Web 3.0 challenges and solutions: Transaction spamming in blockchain

Many layer 1 public blockchains (Solana, Near, Avalanche, Harmony) competing against Ethereum promise the combination of extremely high performance (transaction per second), low latency (fast finality), and low cost (low transaction fee). There are usually some catches, e.g. sacrificing security or decentralization according to Vitalik’s blockchain scaling trilemma.

Transaction spamming, or Tx spamming, is one of the persistent security attacks on these high performance blockchains that can wreak havoc for extended periods of time. The attackers might or might not gain any financial benefit, but can certainly make everybody’s life quite miserable at relatively low cost.

Definitions

Very-low-fee flooding (Source: Bitcoin wiki)

A simplistic attack that people often try is to send tens of thousands of zero- or very-low-fee transactions at once. This makes the “mempool” number shown by some websites go up massively, which sometimes causes people to panic, but in reality it is only a slight drain on the network’s bandwidth resources, and hardly a problem at all.
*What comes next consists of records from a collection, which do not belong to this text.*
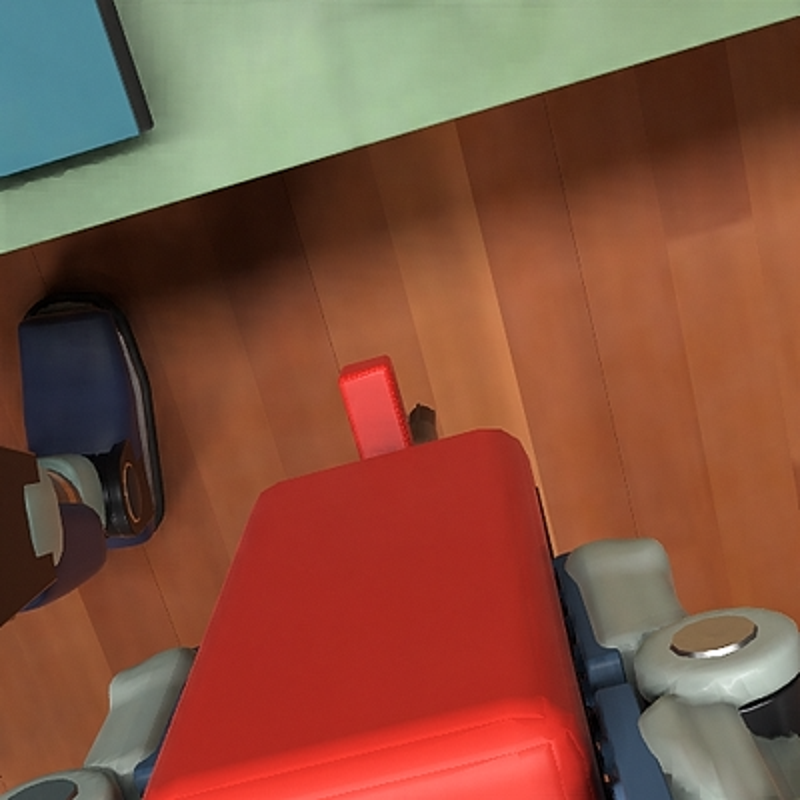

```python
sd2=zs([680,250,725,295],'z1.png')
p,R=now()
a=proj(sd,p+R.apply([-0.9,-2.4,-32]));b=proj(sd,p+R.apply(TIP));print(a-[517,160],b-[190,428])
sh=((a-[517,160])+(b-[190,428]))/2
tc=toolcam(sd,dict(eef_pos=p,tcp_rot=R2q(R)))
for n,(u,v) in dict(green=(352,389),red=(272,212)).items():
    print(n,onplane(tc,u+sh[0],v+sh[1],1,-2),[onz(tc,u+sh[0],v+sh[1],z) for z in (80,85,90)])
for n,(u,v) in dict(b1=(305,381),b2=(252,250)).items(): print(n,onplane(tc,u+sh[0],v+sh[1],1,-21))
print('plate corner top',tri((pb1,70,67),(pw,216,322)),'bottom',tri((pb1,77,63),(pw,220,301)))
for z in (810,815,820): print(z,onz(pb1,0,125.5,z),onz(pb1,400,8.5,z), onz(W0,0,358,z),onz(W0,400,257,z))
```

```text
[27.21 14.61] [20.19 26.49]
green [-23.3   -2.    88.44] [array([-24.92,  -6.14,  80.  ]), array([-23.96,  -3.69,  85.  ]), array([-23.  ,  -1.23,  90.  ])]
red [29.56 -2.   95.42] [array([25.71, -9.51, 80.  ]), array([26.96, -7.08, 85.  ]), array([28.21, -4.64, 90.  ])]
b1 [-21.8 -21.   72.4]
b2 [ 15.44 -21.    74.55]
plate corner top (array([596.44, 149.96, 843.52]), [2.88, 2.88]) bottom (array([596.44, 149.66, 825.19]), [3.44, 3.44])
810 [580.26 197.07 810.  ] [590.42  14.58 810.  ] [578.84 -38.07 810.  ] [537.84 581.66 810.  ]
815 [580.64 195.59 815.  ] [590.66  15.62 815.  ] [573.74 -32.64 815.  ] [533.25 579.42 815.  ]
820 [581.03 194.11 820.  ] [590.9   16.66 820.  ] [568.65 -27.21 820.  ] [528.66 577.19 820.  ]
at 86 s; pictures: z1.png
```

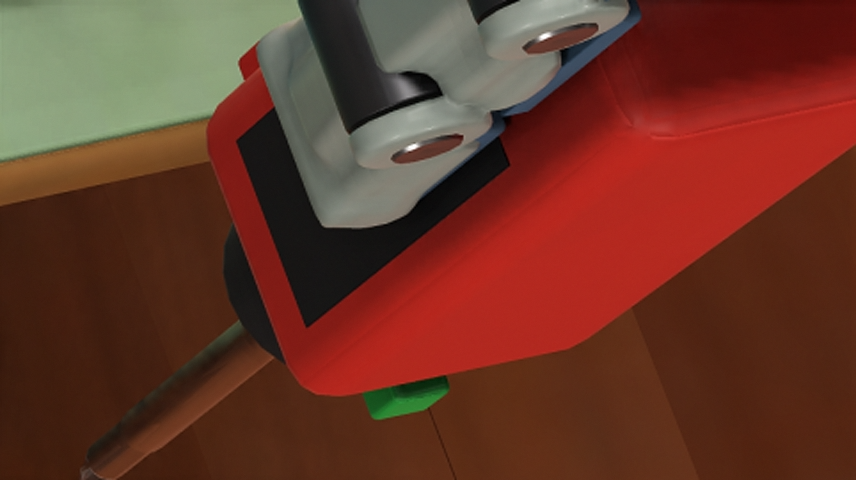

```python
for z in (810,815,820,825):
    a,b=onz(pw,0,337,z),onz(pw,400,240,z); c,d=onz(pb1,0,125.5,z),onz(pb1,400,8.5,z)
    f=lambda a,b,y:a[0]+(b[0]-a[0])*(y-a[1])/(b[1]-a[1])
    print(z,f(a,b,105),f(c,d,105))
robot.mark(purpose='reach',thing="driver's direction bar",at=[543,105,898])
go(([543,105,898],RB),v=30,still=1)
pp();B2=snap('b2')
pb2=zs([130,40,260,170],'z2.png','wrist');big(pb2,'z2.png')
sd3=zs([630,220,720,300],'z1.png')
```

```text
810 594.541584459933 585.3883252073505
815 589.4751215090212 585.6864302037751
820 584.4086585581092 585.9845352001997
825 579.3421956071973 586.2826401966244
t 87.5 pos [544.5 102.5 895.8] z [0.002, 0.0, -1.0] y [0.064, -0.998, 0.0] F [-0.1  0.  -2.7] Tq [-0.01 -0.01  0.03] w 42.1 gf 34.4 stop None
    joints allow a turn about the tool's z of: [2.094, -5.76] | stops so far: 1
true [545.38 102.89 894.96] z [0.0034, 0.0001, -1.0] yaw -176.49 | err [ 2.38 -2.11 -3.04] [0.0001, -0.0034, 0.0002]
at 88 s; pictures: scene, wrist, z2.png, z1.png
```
Transactions with very low fees will never be confirmed, and will typically expire from nodes’ mempools ((a temporary queue of transactions to be processed) after a few days.

In addition, Tx spamming can also be considered as a form of Distributed Denial of Service (DDOS).

Spam Detection

Spam transactions might be malicious or unintentional (e.g. smart contract code error). It could even be a performance test by a curious tinkler. And it is not feasible to eradicate spam traffic. So how do we detect there is serious spamming in the network?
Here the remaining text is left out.